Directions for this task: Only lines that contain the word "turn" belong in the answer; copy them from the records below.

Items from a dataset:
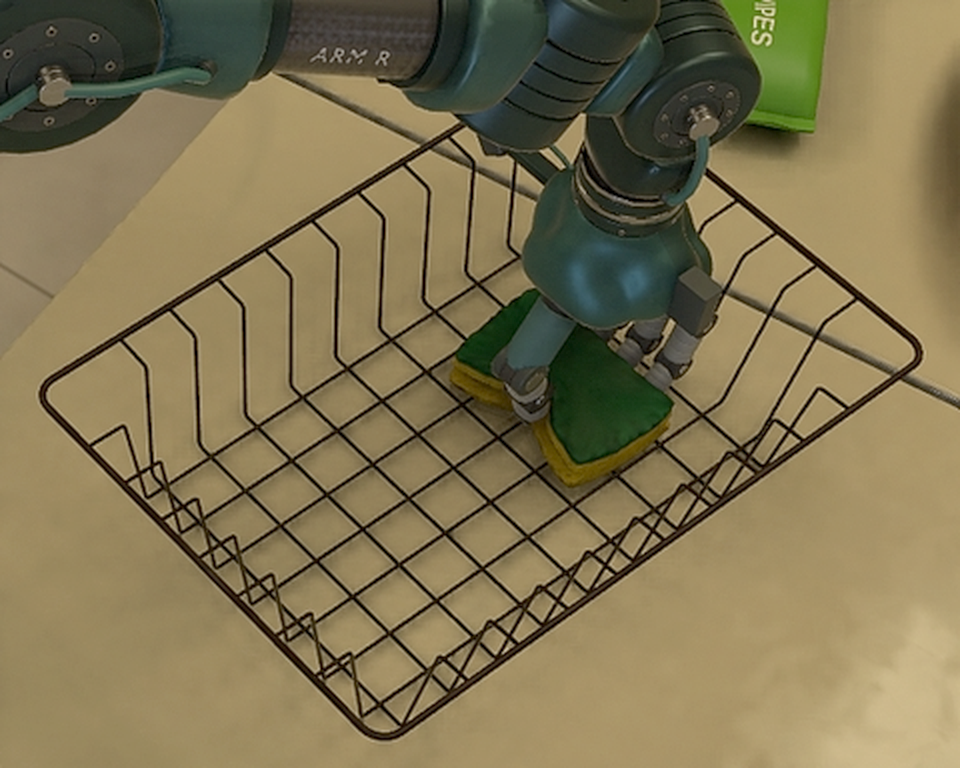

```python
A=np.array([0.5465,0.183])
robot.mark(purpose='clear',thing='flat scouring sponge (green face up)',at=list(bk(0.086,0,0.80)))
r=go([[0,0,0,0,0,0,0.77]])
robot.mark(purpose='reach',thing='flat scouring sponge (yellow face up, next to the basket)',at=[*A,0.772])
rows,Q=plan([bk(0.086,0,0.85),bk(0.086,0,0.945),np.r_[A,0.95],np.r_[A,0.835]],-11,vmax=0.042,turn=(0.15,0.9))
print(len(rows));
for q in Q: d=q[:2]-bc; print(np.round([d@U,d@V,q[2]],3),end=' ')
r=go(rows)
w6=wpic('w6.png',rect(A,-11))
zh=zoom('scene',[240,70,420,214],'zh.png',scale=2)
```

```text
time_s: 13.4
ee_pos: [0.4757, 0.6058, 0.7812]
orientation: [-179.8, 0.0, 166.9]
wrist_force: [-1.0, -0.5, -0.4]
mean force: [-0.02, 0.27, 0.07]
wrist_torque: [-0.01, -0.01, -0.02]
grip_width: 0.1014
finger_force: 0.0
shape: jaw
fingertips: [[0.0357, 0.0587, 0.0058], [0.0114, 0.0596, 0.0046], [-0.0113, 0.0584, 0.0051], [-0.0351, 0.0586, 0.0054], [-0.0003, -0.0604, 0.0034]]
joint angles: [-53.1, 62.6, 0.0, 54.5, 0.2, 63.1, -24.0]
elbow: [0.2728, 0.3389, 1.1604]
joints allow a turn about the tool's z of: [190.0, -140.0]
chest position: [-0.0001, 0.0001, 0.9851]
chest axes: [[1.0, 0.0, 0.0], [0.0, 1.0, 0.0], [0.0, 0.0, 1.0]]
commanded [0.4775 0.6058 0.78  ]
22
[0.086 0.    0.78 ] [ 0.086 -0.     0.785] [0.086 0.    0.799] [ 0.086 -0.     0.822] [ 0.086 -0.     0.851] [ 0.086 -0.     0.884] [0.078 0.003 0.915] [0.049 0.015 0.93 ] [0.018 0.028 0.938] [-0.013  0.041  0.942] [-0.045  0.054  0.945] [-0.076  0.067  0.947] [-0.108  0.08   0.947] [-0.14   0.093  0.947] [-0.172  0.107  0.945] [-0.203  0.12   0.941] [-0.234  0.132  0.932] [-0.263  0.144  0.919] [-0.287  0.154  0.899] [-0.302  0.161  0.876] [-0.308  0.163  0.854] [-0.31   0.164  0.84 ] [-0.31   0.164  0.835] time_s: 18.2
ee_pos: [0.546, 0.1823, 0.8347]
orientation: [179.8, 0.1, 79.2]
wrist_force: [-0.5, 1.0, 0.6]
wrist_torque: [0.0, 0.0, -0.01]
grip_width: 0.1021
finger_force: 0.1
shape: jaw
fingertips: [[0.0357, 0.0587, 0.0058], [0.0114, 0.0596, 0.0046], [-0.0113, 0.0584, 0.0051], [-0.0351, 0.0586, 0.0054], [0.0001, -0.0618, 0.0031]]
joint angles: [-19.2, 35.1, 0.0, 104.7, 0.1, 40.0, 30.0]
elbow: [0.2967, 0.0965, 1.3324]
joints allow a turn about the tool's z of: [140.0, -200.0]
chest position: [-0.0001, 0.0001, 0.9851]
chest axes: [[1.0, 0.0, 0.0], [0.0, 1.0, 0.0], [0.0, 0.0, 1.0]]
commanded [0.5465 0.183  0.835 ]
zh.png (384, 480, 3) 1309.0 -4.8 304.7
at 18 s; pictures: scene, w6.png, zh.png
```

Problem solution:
rows,Q=plan([bk(0.086,0,0.85),bk(0.086,0,0.945),np.r_[A,0.95],np.r_[A,0.835]],-11,vmax=0.042,turn=(0.15,0.9))
joints allow a turn about the tool's z of: [190.0, -140.0]
joints allow a turn about the tool's z of: [140.0, -200.0]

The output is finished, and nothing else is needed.